The “Roast & Ground” magazine demonstrates editorial commitment that most coffee brands do not sustain. Regular, in-depth content about origins, techniques, and industry trends builds the kind of expertise perception that justifies premium pricing. It positions Union as a knowledge authority, not just a product seller.
The direct trade model is the brand’s deepest asset. Long-term farmer relationships, personal visits, and fair practices are not just ethical positioning — they are operational advantages. The beans are harder to find because they come from specific farms. The quality is more consistent because the relationships are ongoing. This is a supply chain advantage that translates into product quality, and it is visible to anyone who reads the detail.
The visual identity is understated and sophisticated. The earthy tones, classic typography, and clean layouts communicate quality without overclaiming. The brand feels considered rather than designed, which aligns well with the direct trade and artisan roasting positioning.
The Wider Pattern
Across the food and drink brands we have reviewed, we see a recurring pattern of brands that lead with products rather than with the reason the products exist. Gail’s Bakery leads with seasonal menus rather than its 130-bakery neighbourhood story. Grind leads with a discount code rather than its ocean plastic foundation. Union Coffee leads with bags of coffee rather than the farming communities that grew them. The products are the output. The story is the input. Brands that invert this — leading with why, then showing what — build the kind of loyalty that product grids alone cannot sustain.
If We Were Starting Fresh
We would make the farmer the first thing a visitor sees.

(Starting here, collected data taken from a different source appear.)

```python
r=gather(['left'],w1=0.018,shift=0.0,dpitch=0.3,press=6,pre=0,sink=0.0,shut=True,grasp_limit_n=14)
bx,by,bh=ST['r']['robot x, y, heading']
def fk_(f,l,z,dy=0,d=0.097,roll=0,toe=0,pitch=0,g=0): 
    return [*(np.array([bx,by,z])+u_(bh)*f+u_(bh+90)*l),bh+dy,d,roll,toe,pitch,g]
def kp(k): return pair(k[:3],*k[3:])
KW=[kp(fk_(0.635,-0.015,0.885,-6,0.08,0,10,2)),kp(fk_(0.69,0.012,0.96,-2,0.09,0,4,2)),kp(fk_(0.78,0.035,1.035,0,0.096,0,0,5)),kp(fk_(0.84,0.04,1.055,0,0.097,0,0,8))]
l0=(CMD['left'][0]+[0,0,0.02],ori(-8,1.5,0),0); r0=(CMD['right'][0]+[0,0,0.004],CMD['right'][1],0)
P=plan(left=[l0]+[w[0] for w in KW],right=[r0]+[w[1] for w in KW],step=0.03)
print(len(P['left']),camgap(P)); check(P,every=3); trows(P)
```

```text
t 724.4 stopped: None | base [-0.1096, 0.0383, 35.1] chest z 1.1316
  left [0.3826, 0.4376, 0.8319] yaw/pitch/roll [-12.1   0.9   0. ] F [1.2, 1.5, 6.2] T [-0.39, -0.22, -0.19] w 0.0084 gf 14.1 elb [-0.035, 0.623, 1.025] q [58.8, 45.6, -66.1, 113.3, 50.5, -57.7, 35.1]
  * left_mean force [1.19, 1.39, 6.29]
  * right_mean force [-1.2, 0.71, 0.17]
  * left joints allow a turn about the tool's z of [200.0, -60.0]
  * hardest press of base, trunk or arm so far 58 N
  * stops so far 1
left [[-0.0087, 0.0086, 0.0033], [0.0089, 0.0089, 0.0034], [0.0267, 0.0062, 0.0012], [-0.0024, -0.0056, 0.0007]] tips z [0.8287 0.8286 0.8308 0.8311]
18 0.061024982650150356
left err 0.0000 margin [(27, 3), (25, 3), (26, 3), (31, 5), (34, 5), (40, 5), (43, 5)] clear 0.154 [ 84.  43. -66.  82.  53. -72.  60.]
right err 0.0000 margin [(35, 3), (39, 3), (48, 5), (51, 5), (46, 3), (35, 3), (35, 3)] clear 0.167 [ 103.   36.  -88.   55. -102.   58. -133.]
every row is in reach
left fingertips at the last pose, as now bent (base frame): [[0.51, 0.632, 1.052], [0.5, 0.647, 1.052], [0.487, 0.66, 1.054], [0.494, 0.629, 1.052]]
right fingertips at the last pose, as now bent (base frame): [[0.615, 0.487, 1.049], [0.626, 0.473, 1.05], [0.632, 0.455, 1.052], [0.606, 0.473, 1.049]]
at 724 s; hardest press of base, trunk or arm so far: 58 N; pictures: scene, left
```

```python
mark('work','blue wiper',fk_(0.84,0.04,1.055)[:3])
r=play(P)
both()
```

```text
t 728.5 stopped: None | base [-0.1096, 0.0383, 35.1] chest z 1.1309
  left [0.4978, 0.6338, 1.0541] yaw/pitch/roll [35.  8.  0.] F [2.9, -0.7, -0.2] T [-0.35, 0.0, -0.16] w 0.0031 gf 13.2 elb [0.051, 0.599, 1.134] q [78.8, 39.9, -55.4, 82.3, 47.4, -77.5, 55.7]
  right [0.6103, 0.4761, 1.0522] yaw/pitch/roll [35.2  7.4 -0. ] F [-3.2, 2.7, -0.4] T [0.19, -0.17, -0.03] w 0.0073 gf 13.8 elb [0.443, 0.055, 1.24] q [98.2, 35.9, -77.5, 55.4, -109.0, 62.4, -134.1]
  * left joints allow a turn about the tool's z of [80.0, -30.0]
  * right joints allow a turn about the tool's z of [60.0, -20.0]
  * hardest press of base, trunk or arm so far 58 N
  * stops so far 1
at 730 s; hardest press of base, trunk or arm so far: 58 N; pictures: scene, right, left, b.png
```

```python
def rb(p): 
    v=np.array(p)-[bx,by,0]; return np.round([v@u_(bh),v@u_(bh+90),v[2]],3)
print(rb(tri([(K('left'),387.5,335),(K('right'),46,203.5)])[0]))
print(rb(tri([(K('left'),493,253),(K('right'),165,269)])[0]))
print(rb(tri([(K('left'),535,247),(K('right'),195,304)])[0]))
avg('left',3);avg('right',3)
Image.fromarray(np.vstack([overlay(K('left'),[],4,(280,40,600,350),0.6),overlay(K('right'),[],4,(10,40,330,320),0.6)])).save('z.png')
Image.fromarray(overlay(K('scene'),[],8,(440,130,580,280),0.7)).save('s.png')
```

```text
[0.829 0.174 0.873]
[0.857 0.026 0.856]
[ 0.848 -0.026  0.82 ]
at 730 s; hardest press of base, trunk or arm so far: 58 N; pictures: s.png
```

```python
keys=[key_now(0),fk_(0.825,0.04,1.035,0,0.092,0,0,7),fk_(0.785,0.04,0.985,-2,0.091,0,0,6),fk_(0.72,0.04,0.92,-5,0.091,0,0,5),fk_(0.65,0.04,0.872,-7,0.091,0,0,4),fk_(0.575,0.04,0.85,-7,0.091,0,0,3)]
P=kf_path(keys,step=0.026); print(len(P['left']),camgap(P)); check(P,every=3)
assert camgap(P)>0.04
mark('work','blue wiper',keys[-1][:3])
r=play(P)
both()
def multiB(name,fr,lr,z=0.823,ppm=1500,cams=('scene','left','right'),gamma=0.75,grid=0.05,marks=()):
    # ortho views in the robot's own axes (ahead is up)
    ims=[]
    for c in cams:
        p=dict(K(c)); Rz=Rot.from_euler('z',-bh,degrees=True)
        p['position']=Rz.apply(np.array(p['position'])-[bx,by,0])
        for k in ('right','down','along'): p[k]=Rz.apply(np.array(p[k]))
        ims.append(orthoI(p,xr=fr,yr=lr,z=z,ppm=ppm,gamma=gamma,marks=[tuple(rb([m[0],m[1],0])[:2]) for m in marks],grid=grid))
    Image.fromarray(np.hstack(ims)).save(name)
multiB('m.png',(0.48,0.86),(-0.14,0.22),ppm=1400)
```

Not as a stock photo of hands holding coffee cherries. As a named person, from a named farm, in a named region. The kind of specificity that proves the direct trade claim is real. An interactive origin map connecting each coffee to its farming community — with photographs, stories, and the history of the relationship — would make Union’s differentiator visible and tangible. Origin Coffee, a competitor, already does this well. Union’s relationships are deeper but less visible.
The subscription would become a discovery experience. A taste profile quiz at sign-up. A sense of joining a community of people who care about where their coffee comes from. Subscriber-only origin stories. Early access to new arrivals. The functional mechanics of subscription (frequency, quantity, payment) would sit behind a layer of personality and curation.
“Roast & Ground” would be woven into the product experience. Each coffee page would link to the relevant origin story. Each farmer profile would connect to the beans available now. The editorial content would not sit in a separate section but would thread through the shopping experience, so that buying coffee and learning about coffee become the same journey.
The product grid would still exist. But it would not be the front door.